We came upon a bridge and then I had an idea. I took out my camera. It had this timer feature on it. So I placed the camera on a stump right in front of the bridge, pressed the button, ran back to where Hong-Yu was standing in the middle of the bridge, and put my arm around her back as we both smiled at the flashing camera. I still have that photo. It's one of the cutest photo's I have of her and I.
The next day Hong-Yu's CARP (Collegiate Association For The Research Of Principles) central figure took all of his members out to the theater to see "Lethal Weapon" starring Mel Gibson and Danny Glover. Remember that film? This movie set off one of the most profound emotional experiences that I've ever had with her.
For one reason or another, whether it was the high quality Dolby stereo sound that this theater had or the emotions I was feeling during this time, probably both. I remember all of those gun shots during the film. They were so loud. Bam, Bam, Bam, Bam as loud and as intense as anything I had ever heard and felt in my life. If you know anything about sound, you know that sound waves and vibration can really affect you. Well, those gun shots were so intense that they just penetrated me and blew me away.
When the movie was over I was so stunned. As I walked out of the theater with Hong-Yu and the rest of her CARP team I was still reeling from that experience. I was emotionally disturbed. I was afraid and I was on the verge of tears. As I walked beside her I said to her, "Hong-Yu, can I hold you?" She said yes. I explained to her about what that movie had done to me and she understood. So, all the way back to the New Yorker Hotel, I had my arms around her. Hong-Yu's central figure, Brian Stott, was not very happy with my behavior or that one of his members was expressing such intimacy to her fiancé.

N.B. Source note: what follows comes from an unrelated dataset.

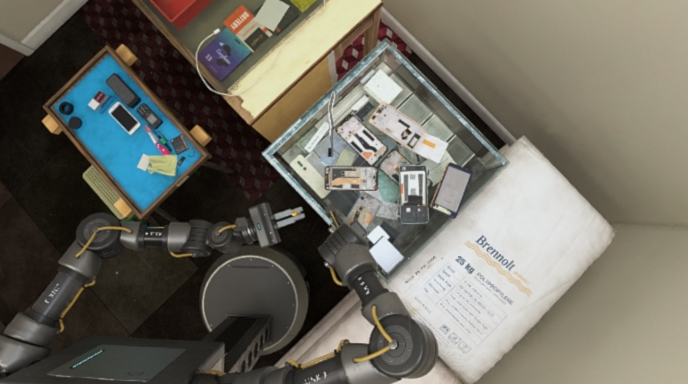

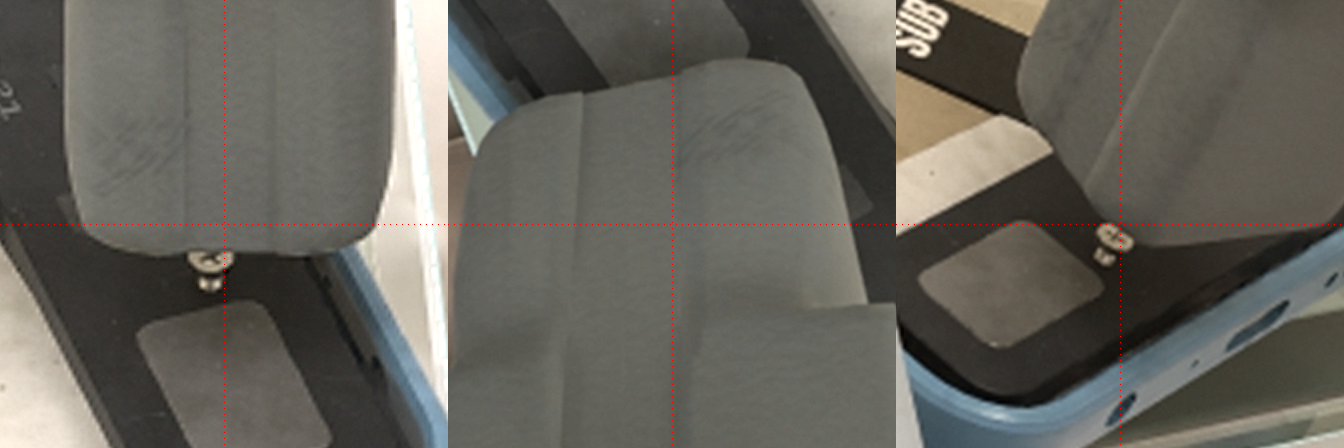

I didn't care if her central figure, the keeper of church tradition and moral code was less than pleased at our behavior. Hong-Yu was my betrothed, my fiancé, my lover and at that moment I needed her emotional support. I think I must have had that experience so that I could understand what it was that my first wife, Makiko, had been going through five years earlier.

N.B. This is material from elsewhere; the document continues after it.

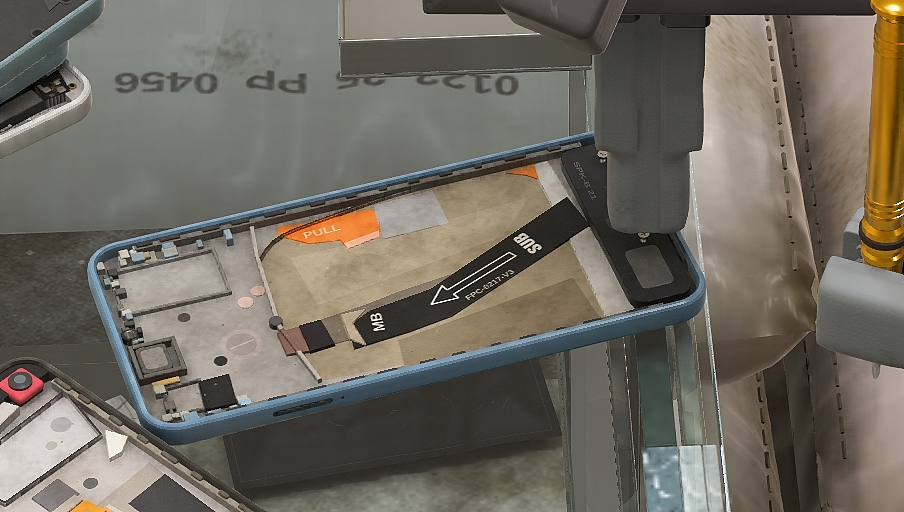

When we got back to the New Yorker we went somewhere that was private. Behind the hotel lobby was an escalator that went downstairs to a gift shop and the men's and ladies restrooms. We sat on one of the steps of the escalator and then I started to tell her about what happened to Makiko and how that made me felt over these past several years. When I decided to do that I just let go of all my constraints and I cried in her arms.

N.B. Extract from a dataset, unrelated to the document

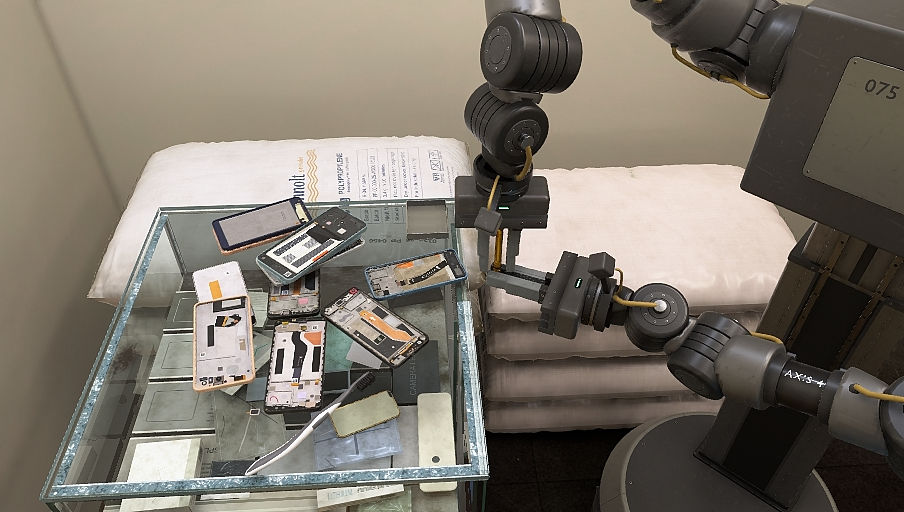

I realized right then and there that God was taking care of me. He had seen to it that after all that I had been through that I would have the opportunity to heal, to heal my heart and to be whole once again. You see, and I'll tell you a little secret about my relationship with Hong-Yu. Before we incarnated into this life, when we were spirits in Heaven, we got together and agreed to help each other out in this next life. She's not my primary soul mate. My twin flame's name is Lara. She is a most wonderful soul whom I've spent so many lives with. But I had lived enough of my other lives being pampered, being born in wealthy affluent families and never wanting for anything. I decided that this needs to change because I've not been dealing with a lot of important issues of mine that need to be resolved. I've had it up to her with reincarnation. I want to free of my karmic cycles and so I talked to Hong-Yu or Sanella (pronounced as San-aya) as she is known as a soul in Spirit World and we agreed that we would be husband and wife in this life so that we could help each other out with our issues.
That's why I fell in love with her, not because she is my soul mate but because she is the agent of my salvation.